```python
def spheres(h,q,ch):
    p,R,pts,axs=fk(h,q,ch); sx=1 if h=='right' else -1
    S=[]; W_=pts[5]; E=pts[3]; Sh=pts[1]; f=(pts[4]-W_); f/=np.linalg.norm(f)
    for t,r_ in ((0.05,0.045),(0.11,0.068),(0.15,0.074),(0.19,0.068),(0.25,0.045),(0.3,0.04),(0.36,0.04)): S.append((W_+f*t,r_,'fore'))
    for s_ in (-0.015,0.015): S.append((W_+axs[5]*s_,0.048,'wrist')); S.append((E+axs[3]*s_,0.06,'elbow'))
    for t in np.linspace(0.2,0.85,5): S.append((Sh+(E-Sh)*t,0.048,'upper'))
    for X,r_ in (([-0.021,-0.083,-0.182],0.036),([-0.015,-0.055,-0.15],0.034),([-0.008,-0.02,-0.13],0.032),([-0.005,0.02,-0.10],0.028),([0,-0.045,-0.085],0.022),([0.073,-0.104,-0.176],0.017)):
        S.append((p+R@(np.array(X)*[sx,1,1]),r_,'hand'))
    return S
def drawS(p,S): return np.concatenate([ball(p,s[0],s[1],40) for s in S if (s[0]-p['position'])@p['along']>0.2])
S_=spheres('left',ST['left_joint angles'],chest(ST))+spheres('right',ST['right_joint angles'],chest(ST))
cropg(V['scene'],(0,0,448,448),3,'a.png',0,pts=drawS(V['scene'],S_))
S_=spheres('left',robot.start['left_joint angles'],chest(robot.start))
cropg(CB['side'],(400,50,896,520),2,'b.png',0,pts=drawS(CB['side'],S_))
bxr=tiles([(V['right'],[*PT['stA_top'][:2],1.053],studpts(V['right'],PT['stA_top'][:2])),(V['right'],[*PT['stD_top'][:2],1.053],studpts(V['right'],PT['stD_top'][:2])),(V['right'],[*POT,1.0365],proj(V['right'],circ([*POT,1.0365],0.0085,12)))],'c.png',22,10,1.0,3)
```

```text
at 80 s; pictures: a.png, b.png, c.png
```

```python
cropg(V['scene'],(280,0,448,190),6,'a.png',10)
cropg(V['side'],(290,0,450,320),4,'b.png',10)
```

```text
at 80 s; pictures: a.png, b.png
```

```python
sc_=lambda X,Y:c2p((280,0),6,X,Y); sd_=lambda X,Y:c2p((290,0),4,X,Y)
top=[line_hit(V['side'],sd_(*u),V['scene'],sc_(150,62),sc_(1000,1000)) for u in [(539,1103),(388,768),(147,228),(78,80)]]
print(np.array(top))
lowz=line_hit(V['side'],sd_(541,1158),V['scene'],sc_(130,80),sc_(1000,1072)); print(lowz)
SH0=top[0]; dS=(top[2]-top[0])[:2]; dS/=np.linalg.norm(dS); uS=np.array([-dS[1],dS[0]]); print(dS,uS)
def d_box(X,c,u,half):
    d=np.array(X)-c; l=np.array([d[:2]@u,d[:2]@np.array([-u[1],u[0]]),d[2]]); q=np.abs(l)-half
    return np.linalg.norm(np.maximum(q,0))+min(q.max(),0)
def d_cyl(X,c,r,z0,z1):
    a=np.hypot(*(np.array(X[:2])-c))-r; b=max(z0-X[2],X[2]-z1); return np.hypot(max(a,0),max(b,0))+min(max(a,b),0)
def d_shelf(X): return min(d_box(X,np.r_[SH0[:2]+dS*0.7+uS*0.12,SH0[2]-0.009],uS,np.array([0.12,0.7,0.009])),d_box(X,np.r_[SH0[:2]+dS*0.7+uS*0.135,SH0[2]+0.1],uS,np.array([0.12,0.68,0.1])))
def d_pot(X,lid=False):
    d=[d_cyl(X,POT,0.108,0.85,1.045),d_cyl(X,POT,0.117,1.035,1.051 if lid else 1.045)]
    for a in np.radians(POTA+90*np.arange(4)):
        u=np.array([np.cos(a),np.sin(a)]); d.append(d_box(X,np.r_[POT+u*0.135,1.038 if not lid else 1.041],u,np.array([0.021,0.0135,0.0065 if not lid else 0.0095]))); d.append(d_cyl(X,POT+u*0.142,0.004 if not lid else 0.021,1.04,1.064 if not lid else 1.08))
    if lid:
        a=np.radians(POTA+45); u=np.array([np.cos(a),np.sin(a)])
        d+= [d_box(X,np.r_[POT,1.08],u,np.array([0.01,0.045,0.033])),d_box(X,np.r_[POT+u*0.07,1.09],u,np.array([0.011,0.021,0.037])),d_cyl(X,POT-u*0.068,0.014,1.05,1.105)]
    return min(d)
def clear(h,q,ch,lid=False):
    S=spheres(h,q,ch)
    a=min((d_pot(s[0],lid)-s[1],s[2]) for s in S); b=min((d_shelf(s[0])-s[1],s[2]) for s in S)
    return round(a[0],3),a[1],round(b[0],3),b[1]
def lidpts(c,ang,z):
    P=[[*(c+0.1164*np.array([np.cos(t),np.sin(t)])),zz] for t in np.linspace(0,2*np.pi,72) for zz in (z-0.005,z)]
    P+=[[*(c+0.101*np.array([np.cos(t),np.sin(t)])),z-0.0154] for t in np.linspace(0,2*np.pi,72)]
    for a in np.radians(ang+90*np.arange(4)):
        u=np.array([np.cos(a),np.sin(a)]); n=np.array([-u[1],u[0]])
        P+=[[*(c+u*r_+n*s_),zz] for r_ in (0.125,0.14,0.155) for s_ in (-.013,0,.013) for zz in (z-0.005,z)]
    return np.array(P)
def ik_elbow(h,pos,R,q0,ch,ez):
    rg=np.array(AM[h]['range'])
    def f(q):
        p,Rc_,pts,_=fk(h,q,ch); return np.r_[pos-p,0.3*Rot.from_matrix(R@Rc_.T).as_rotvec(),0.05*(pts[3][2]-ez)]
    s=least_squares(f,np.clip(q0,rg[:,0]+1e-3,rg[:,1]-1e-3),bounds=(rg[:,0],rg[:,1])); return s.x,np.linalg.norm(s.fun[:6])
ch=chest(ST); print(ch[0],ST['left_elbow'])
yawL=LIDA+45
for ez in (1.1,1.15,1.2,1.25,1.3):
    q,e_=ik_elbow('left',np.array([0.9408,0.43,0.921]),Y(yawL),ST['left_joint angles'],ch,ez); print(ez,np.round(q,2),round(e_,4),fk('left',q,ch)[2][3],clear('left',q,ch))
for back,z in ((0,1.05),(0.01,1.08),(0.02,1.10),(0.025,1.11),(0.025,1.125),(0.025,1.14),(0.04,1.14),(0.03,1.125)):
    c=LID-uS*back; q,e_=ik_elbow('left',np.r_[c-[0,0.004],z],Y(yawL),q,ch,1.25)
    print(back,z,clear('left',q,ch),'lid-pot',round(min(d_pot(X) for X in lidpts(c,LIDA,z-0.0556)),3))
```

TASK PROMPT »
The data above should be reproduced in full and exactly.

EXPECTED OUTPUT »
```python
def spheres(h,q,ch):
    p,R,pts,axs=fk(h,q,ch); sx=1 if h=='right' else -1
    S=[]; W_=pts[5]; E=pts[3]; Sh=pts[1]; f=(pts[4]-W_); f/=np.linalg.norm(f)
    for t,r_ in ((0.05,0.045),(0.11,0.068),(0.15,0.074),(0.19,0.068),(0.25,0.045),(0.3,0.04),(0.36,0.04)): S.append((W_+f*t,r_,'fore'))
    for s_ in (-0.015,0.015): S.append((W_+axs[5]*s_,0.048,'wrist')); S.append((E+axs[3]*s_,0.06,'elbow'))
    for t in np.linspace(0.2,0.85,5): S.append((Sh+(E-Sh)*t,0.048,'upper'))
    for X,r_ in (([-0.021,-0.083,-0.182],0.036),([-0.015,-0.055,-0.15],0.034),([-0.008,-0.02,-0.13],0.032),([-0.005,0.02,-0.10],0.028),([0,-0.045,-0.085],0.022),([0.073,-0.104,-0.176],0.017)):
        S.append((p+R@(np.array(X)*[sx,1,1]),r_,'hand'))
    return S
def drawS(p,S): return np.concatenate([ball(p,s[0],s[1],40) for s in S if (s[0]-p['position'])@p['along']>0.2])
S_=spheres('left',ST['left_joint angles'],chest(ST))+spheres('right',ST['right_joint angles'],chest(ST))
cropg(V['scene'],(0,0,448,448),3,'a.png',0,pts=drawS(V['scene'],S_))
S_=spheres('left',robot.start['left_joint angles'],chest(robot.start))
cropg(CB['side'],(400,50,896,520),2,'b.png',0,pts=drawS(CB['side'],S_))
bxr=tiles([(V['right'],[*PT['stA_top'][:2],1.053],studpts(V['right'],PT['stA_top'][:2])),(V['right'],[*PT['stD_top'][:2],1.053],studpts(V['right'],PT['stD_top'][:2])),(V['right'],[*POT,1.0365],proj(V['right'],circ([*POT,1.0365],0.0085,12)))],'c.png',22,10,1.0,3)
```

```text
at 80 s; pictures: a.png, b.png, c.png
```

```python
cropg(V['scene'],(280,0,448,190),6,'a.png',10)
cropg(V['side'],(290,0,450,320),4,'b.png',10)
```

```text
at 80 s; pictures: a.png, b.png
```

```python
sc_=lambda X,Y:c2p((280,0),6,X,Y); sd_=lambda X,Y:c2p((290,0),4,X,Y)
top=[line_hit(V['side'],sd_(*u),V['scene'],sc_(150,62),sc_(1000,1000)) for u in [(539,1103),(388,768),(147,228),(78,80)]]
print(np.array(top))
lowz=line_hit(V['side'],sd_(541,1158),V['scene'],sc_(130,80),sc_(1000,1072)); print(lowz)
SH0=top[0]; dS=(top[2]-top[0])[:2]; dS/=np.linalg.norm(dS); uS=np.array([-dS[1],dS[0]]); print(dS,uS)
def d_box(X,c,u,half):
    d=np.array(X)-c; l=np.array([d[:2]@u,d[:2]@np.array([-u[1],u[0]]),d[2]]); q=np.abs(l)-half
    return np.linalg.norm(np.maximum(q,0))+min(q.max(),0)
def d_cyl(X,c,r,z0,z1):
    a=np.hypot(*(np.array(X[:2])-c))-r; b=max(z0-X[2],X[2]-z1); return np.hypot(max(a,0),max(b,0))+min(max(a,b),0)
def d_shelf(X): return min(d_box(X,np.r_[SH0[:2]+dS*0.7+uS*0.12,SH0[2]-0.009],uS,np.array([0.12,0.7,0.009])),d_box(X,np.r_[SH0[:2]+dS*0.7+uS*0.135,SH0[2]+0.1],uS,np.array([0.12,0.68,0.1])))
def d_pot(X,lid=False):
    d=[d_cyl(X,POT,0.108,0.85,1.045),d_cyl(X,POT,0.117,1.035,1.051 if lid else 1.045)]
    for a in np.radians(POTA+90*np.arange(4)):
        u=np.array([np.cos(a),np.sin(a)]); d.append(d_box(X,np.r_[POT+u*0.135,1.038 if not lid else 1.041],u,np.array([0.021,0.0135,0.0065 if not lid else 0.0095]))); d.append(d_cyl(X,POT+u*0.142,0.004 if not lid else 0.021,1.04,1.064 if not lid else 1.08))
    if lid:
        a=np.radians(POTA+45); u=np.array([np.cos(a),np.sin(a)])
        d+= [d_box(X,np.r_[POT,1.08],u,np.array([0.01,0.045,0.033])),d_box(X,np.r_[POT+u*0.07,1.09],u,np.array([0.011,0.021,0.037])),d_cyl(X,POT-u*0.068,0.014,1.05,1.105)]
    return min(d)
def clear(h,q,ch,lid=False):
    S=spheres(h,q,ch)
    a=min((d_pot(s[0],lid)-s[1],s[2]) for s in S); b=min((d_shelf(s[0])-s[1],s[2]) for s in S)
    return round(a[0],3),a[1],round(b[0],3),b[1]
def lidpts(c,ang,z):
    P=[[*(c+0.1164*np.array([np.cos(t),np.sin(t)])),zz] for t in np.linspace(0,2*np.pi,72) for zz in (z-0.005,z)]
    P+=[[*(c+0.101*np.array([np.cos(t),np.sin(t)])),z-0.0154] for t in np.linspace(0,2*np.pi,72)]
    for a in np.radians(ang+90*np.arange(4)):
        u=np.array([np.cos(a),np.sin(a)]); n=np.array([-u[1],u[0]])
        P+=[[*(c+u*r_+n*s_),zz] for r_ in (0.125,0.14,0.155) for s_ in (-.013,0,.013) for zz in (z-0.005,z)]
    return np.array(P)
def ik_elbow(h,pos,R,q0,ch,ez):
    rg=np.array(AM[h]['range'])
    def f(q):
        p,Rc_,pts,_=fk(h,q,ch); return np.r_[pos-p,0.3*Rot.from_matrix(R@Rc_.T).as_rotvec(),0.05*(pts[3][2]-ez)]
    s=least_squares(f,np.clip(q0,rg[:,0]+1e-3,rg[:,1]-1e-3),bounds=(rg[:,0],rg[:,1])); return s.x,np.linalg.norm(s.fun[:6])
ch=chest(ST); print(ch[0],ST['left_elbow'])
yawL=LIDA+45
for ez in (1.1,1.15,1.2,1.25,1.3):
    q,e_=ik_elbow('left',np.array([0.9408,0.43,0.921]),Y(yawL),ST['left_joint angles'],ch,ez); print(ez,np.round(q,2),round(e_,4),fk('left',q,ch)[2][3],clear('left',q,ch))
for back,z in ((0,1.05),(0.01,1.08),(0.02,1.10),(0.025,1.11),(0.025,1.125),(0.025,1.14),(0.04,1.14),(0.03,1.125)):
    c=LID-uS*back; q,e_=ik_elbow('left',np.r_[c-[0,0.004],z],Y(yawL),q,ch,1.25)
    print(back,z,clear('left',q,ch),'lid-pot',round(min(d_pot(X) for X in lidpts(c,LIDA,z-0.0556)),3))
```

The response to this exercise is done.